Lord Clarke said: "The negligent exposure of an employee to asbestos during the [insurance] policy period has a sufficient causal link with subsequently arising mesothelioma to trigger the insurer's obligation."

Britain and Ireland's largest trade union, Unite, welcomed the "landmark" ruling, which it said would affect "many of the 2,500 people who are diagnosed with mesothelioma each year". Its challenge was on behalf of the family of Charles O'Farrell, a retired member who died of mesothelioma in 2003.

Lawyers and the insurance industry have estimated the liability at between £600m and £5bn. Municipal Mutual Insurance (MMI), one of the insurance firms that appealed against the compensation ordered by lower courts, said it had already been paying out to local authority employers for mesothelioma claims, despite not being obliged to do so until the outcome of the case was known.

Commenting on the supreme court's decision, the Unite general secretary, Len McCluskey, said: "This is a landmark ruling which will affect thousands of victims of asbestos.

"It is a disgrace that insurance companies went to such lengths to shirk their responsibilities.

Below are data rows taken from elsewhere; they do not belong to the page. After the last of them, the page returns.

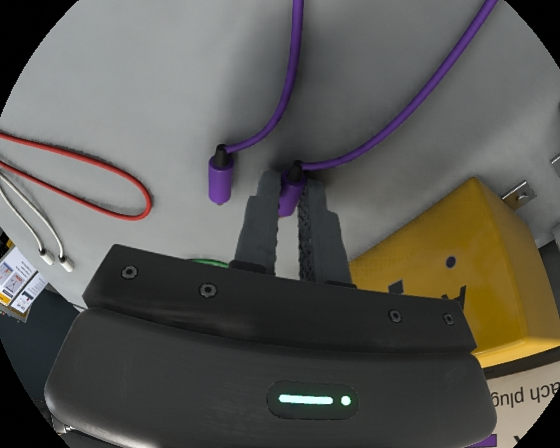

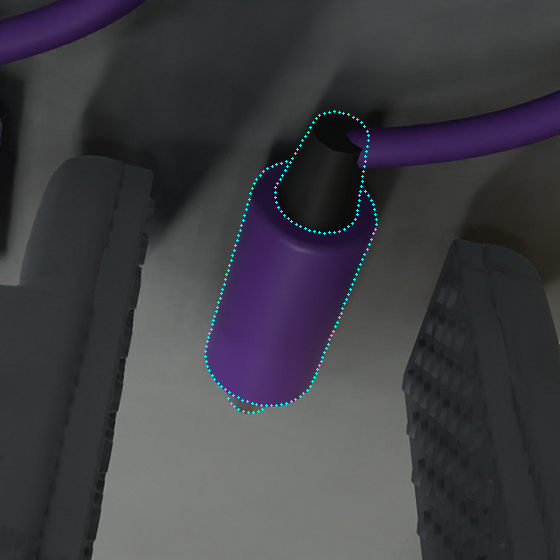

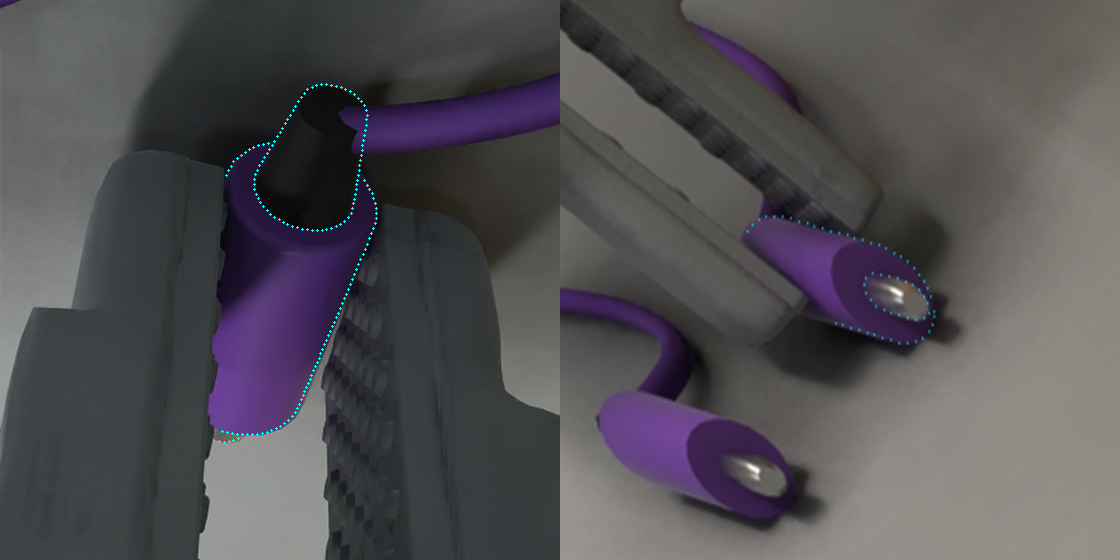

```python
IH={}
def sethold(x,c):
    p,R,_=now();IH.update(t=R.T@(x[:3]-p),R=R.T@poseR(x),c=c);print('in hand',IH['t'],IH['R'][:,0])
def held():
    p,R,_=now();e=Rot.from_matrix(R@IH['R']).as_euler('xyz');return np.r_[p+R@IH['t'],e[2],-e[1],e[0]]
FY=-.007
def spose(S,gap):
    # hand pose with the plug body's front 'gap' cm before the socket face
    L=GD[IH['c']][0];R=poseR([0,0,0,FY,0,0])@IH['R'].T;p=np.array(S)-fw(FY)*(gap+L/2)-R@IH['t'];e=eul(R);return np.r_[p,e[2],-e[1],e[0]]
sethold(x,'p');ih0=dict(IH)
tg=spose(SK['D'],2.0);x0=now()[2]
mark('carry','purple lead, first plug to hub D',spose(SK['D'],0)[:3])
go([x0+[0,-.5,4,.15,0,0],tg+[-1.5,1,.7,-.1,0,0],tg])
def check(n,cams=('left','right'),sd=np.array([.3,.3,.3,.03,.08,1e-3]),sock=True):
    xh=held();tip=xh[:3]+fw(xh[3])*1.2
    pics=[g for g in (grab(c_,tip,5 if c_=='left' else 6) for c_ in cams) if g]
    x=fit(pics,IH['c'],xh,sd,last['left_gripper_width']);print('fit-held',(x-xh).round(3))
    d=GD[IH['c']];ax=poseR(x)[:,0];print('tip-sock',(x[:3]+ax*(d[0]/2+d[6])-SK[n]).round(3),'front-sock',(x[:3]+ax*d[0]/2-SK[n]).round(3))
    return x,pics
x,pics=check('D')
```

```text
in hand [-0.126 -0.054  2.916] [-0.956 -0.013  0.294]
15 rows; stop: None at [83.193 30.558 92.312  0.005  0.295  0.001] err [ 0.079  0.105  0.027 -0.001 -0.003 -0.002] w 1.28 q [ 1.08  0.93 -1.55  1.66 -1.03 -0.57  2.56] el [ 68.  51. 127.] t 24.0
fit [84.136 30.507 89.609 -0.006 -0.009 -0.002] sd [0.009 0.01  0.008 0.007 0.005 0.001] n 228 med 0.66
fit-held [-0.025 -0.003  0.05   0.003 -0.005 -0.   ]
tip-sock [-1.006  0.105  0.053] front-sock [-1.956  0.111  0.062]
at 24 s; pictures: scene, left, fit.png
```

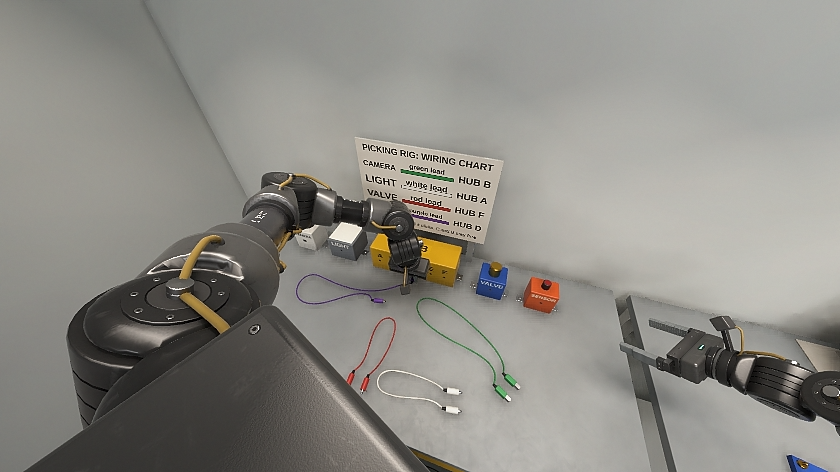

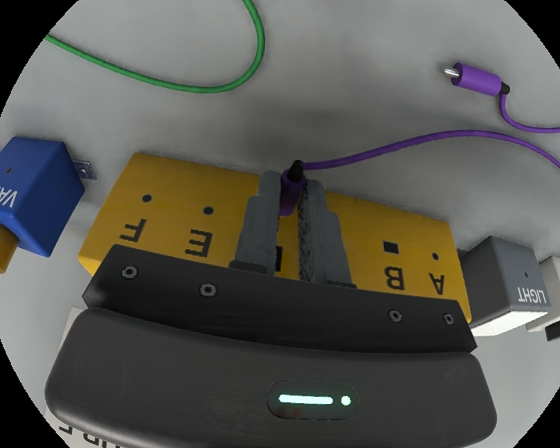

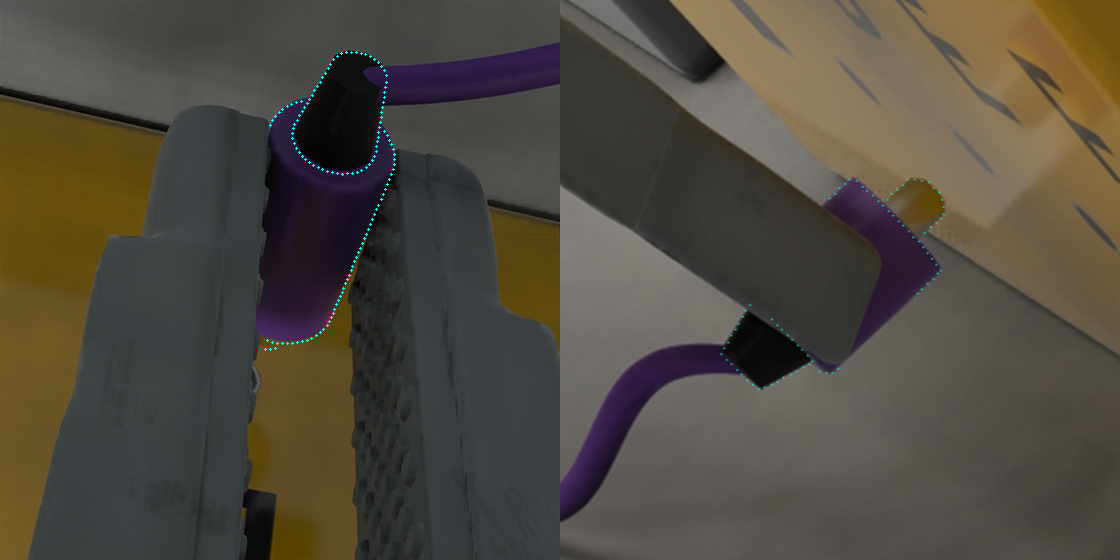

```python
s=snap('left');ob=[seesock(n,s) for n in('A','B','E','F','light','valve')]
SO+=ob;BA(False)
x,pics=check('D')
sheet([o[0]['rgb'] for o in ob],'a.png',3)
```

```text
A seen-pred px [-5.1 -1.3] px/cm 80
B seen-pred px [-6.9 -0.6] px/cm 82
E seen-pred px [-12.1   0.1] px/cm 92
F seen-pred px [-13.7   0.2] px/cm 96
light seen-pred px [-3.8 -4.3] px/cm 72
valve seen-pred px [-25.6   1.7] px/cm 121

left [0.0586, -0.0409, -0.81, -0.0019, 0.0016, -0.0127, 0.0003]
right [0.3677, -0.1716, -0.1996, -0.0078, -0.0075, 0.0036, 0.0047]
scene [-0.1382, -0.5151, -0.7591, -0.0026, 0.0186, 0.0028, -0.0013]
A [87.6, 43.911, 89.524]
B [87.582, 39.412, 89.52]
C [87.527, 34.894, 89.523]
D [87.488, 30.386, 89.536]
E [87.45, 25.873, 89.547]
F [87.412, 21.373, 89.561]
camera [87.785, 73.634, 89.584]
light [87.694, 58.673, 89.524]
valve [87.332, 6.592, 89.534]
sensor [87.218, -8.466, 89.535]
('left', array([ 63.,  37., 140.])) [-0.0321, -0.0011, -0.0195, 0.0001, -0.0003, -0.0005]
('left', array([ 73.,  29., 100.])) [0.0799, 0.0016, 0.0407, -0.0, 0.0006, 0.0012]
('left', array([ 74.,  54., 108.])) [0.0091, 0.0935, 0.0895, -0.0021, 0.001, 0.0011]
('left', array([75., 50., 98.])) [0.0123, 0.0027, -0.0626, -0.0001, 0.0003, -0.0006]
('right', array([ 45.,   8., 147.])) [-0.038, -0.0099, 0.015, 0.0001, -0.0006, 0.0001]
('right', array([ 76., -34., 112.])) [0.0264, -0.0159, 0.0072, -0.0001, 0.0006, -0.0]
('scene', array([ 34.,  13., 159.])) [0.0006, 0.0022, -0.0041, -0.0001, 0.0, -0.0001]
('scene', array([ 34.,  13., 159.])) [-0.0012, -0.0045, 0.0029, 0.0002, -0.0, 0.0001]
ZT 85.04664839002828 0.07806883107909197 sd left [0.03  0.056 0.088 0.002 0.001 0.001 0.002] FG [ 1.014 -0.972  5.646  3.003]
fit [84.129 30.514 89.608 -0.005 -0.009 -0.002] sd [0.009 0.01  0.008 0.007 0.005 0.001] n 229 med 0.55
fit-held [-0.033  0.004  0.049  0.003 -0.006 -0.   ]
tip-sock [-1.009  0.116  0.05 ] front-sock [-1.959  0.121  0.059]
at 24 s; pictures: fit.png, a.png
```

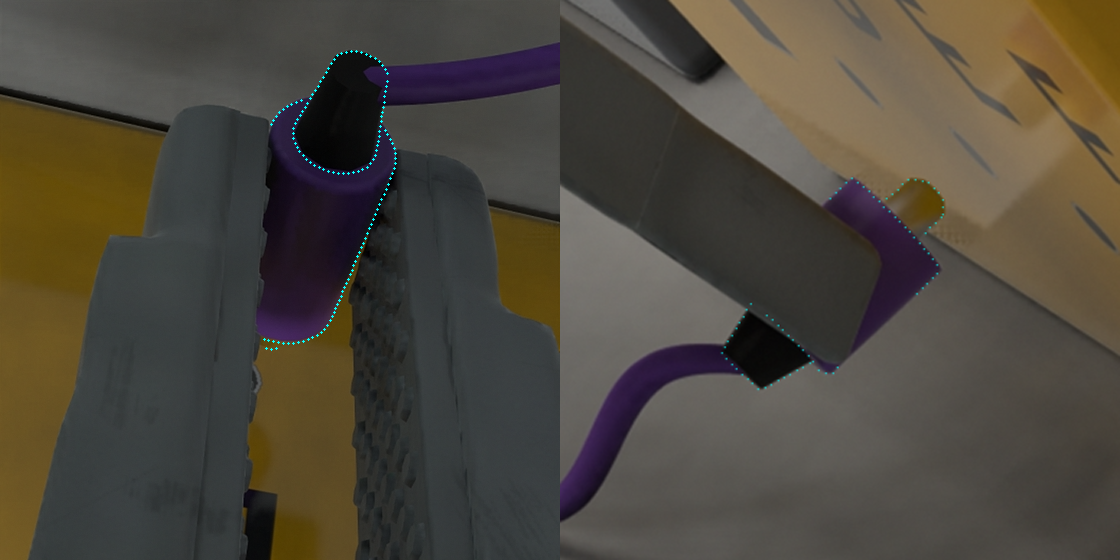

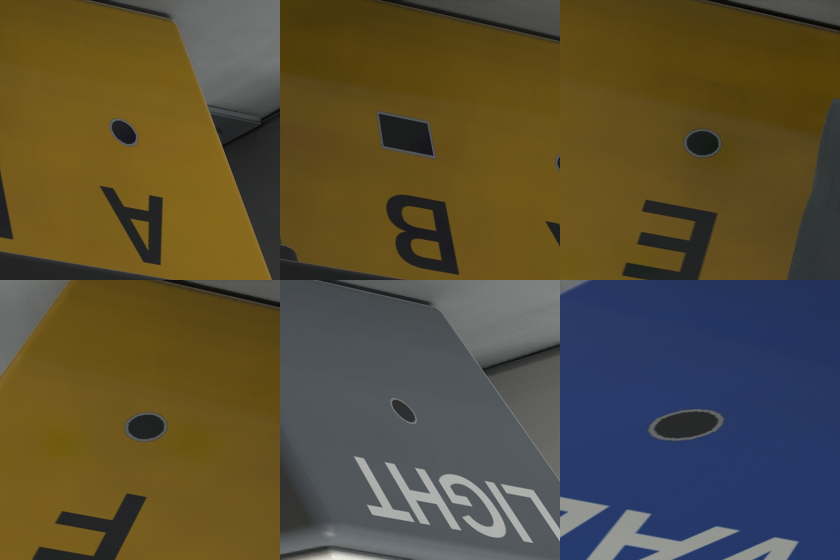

For callous insurers this means the responsibility holiday is over. Unite fought this case to the highest court to get justice for Charles, his family and all victims of asbestos.

O'Farrell's daughter, Maureen Edwards, said: "All I ever prayed for was the right decision. This is the right decision. My dad worked all his life and was hoping to enjoy retirement before mesothelioma took him away.

"There was never any question about who was to blame – all this long battle was about was insurers wanting to get out of paying. It is very difficult for us to understand the insurance industry's attitude to dying people, an attitude that the government [legal reforms are] going to make worse."

Helen Ashton, from the law firm Irwin Mitchell, who represented the lead claimant in the case, said the ruling provided "clarity, consistency and comfort for mesothelioma victims and their families".

The ruling was welcomed as a "great relief" by Ruth Durham, who had continued the legal battle in memory of her father Leslie Screach. He died in 2003 after being exposed to asbestos fibres between 1963 and 1968 while working as a paint sprayer in west London.

His daughter said: "I was determined to see this through with a positive outcome for all those who, like my dad, suffered so terribly because of someone else's negligence. I miss him every day and no sum of money will ever bring him back or make up for what he went through."

Nick Starling, the Association of British Insurers (ABI) director of general insurance and health, said: "[This] ruling by the supreme court has confirmed what most in the industry have always understood – that the insurer on cover when the claimant was exposed to asbestos should pay the claim, rather than the insurer on cover when the mesothelioma develops.

"This case has been pursued by a small group of 'runoff' insurers acting independently and at odds with the views of the majority of the UK insurance industry. We are pleased that the supreme court has overruled the court of appeal's judgment on this point as it ensures that claimants should get the compensation they reasonably expect."

MMI said it had participated in the joint action to determine the extent of the company's insurance liabilities under policies it wrote in the period up to September 1992 when it ceased writing new insurance business.